I try a lot of things. I dabble in most of them and I do deeper dives into only some of them. My ex-wife once accused me of being ADD, and her frustration might have been a significant factor in our struggles to get along toward the end of our marriage. I didn't like being accused of "being me." If that message had been candy-coated, it might have gone down a lot better, I often think.

A couple years after the divorce, I read a book on ADD (I can't remember the title) that defined the condition as "having a low tolerance for boredom." That describes me well.  I haven't ever received a formal diagnosis of ADD, but I suspect I'm on that spectrum. I find this topic compelling because I want to understand myself better and learn some new strategies for functioning at a high level without unnecessarily (and often unintentionally) annoying others. Today I just ordered a new book on ADD called ADHD 2.0. I suspect I'll be reviewing it on this website in coming weeks.

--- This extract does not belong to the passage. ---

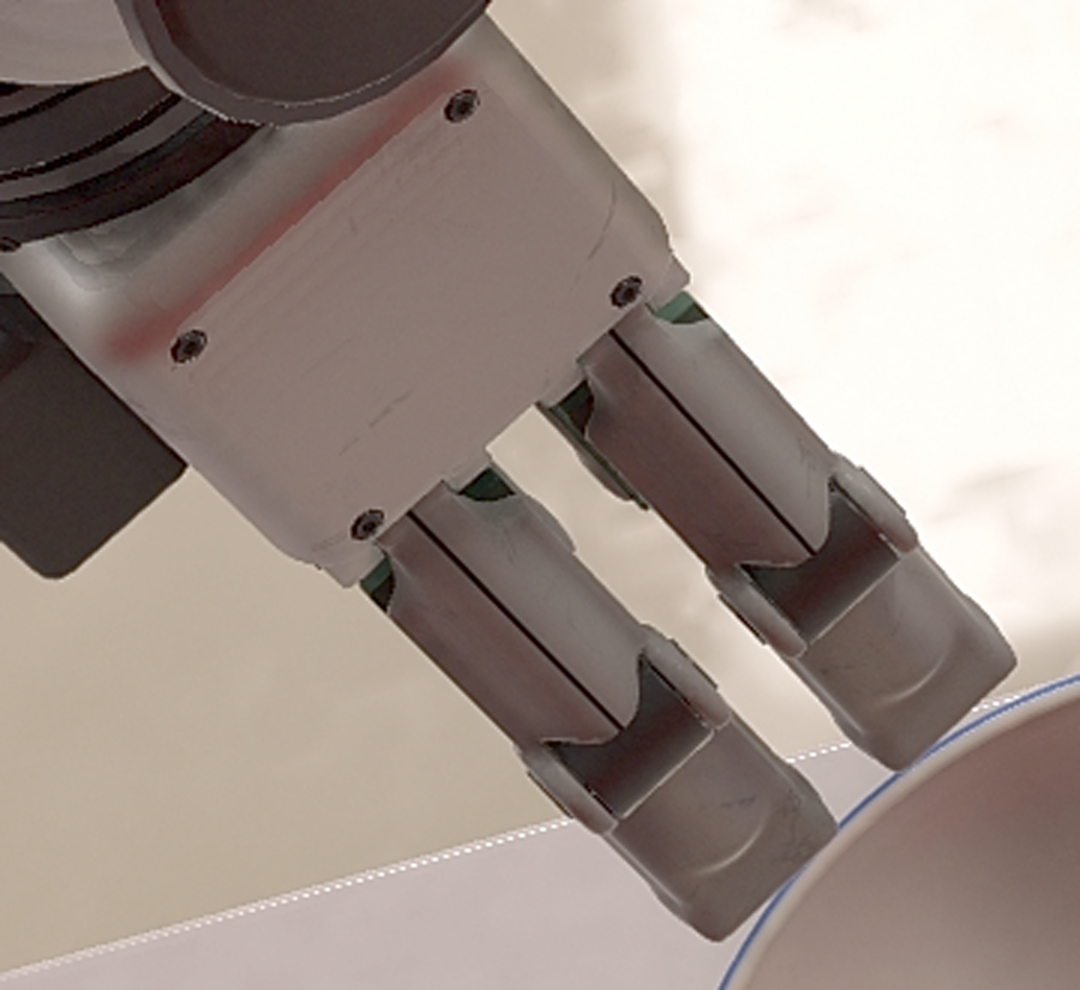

The evidence (that I have a low tolerance for boredom) is ubiquitous. I have had a long successful career as an attorney. I am a proficient musician who actively composes music in my home studio. I write voraciously, both at this website and elsewhere. I have achieved a decent level of proficiency in photography (I especially enjoy the challenge of portrait photography). I am a co-host of a podcast for trial lawyers called "The Jury is Out." I am a dedicated parent of two wonderful daughters. My life has been an energized zig-zag and it is not slowing down. Not everyone is wired like this or wired to like this, however. My energy annoys some people who want to live slowly, mindfully, deliberately.  To be more accurate, ADD tendencies can be charming at a distance, but it's not easy for some people to share a household with someone with ADD tendencies. I'm not opposed to exploring different ways to interact with the world. For instance, I have tried meditation as an attempt to live more mindfully. I'm still trying to figure things out at the age of 64.

A friend once assured me to stop worrying about the labels. She said that I was "like Ben Franklin." That was such a tactful way of putting it! She recently posted a long quote by Kurt Vonnegut that I'd like to share.  This passage is the point of this post:

When I was 15, I spent a month working on an archeological dig. I was talking to one of the archeologists one day during our lunch break and he asked those kinds of “getting to know you” questions you ask young people: Do you play sports? What’s your favorite subject? And I told him, no I don’t play any sports. I do theater, I’m in choir, I play the violin and piano, I used to take art classes. That’s amazing! And I said, “Oh no, but I’m not any good at ANY of them.”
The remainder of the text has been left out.